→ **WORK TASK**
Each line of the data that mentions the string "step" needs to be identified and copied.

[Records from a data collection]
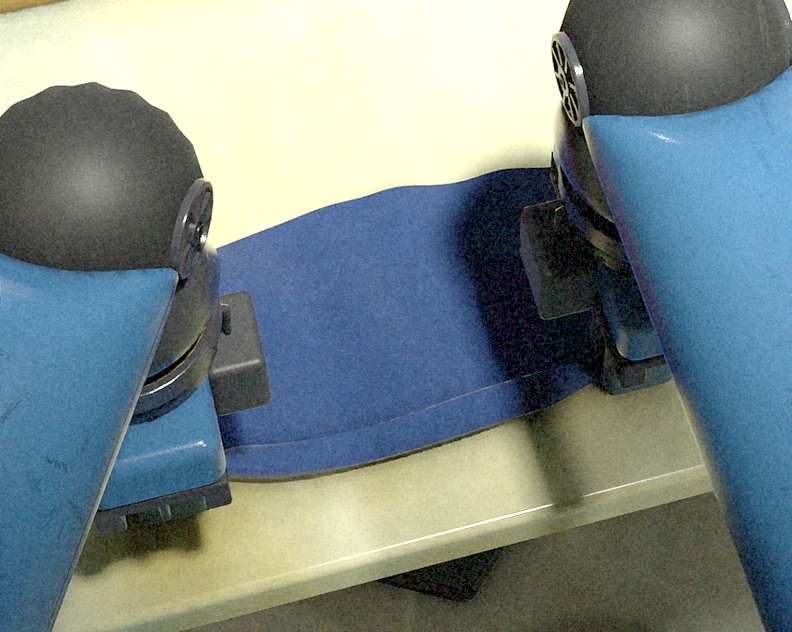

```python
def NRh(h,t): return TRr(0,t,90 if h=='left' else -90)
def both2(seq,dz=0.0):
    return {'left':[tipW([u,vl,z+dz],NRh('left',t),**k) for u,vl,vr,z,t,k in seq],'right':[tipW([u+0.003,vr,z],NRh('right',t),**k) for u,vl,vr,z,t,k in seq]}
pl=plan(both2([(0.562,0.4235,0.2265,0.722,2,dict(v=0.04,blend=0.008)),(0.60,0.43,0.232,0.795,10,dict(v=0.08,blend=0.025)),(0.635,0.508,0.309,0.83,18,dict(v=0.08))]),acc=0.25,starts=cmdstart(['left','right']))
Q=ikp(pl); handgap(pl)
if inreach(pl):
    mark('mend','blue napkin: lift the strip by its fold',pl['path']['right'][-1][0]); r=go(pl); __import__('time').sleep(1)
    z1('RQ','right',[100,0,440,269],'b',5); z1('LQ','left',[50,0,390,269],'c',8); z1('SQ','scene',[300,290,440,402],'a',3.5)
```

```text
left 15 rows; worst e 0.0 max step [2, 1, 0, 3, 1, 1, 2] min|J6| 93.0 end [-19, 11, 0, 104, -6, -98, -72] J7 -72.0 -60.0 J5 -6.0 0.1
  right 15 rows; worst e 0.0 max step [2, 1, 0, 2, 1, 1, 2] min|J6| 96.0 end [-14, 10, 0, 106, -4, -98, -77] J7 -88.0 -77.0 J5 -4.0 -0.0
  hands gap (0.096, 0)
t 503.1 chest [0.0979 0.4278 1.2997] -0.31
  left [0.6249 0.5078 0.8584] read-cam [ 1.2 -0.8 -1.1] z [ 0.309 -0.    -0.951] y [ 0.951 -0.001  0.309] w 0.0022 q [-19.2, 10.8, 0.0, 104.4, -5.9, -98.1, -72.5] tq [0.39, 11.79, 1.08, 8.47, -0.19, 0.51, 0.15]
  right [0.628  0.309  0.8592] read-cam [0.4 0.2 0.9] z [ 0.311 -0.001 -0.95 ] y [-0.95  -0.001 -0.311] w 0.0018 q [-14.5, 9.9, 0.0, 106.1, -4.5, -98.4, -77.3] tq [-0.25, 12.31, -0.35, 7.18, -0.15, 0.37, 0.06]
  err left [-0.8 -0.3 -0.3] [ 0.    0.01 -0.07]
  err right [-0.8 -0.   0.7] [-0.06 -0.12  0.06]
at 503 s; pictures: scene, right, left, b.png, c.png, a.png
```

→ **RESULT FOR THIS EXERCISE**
left 15 rows; worst e 0.0 max step [2, 1, 0, 3, 1, 1, 2] min|J6| 93.0 end [-19, 11, 0, 104, -6, -98, -72] J7 -72.0 -60.0 J5 -6.0 0.1
  right 15 rows; worst e 0.0 max step [2, 1, 0, 2, 1, 1, 2] min|J6| 96.0 end [-14, 10, 0, 106, -4, -98, -77] J7 -88.0 -77.0 J5 -4.0 -0.0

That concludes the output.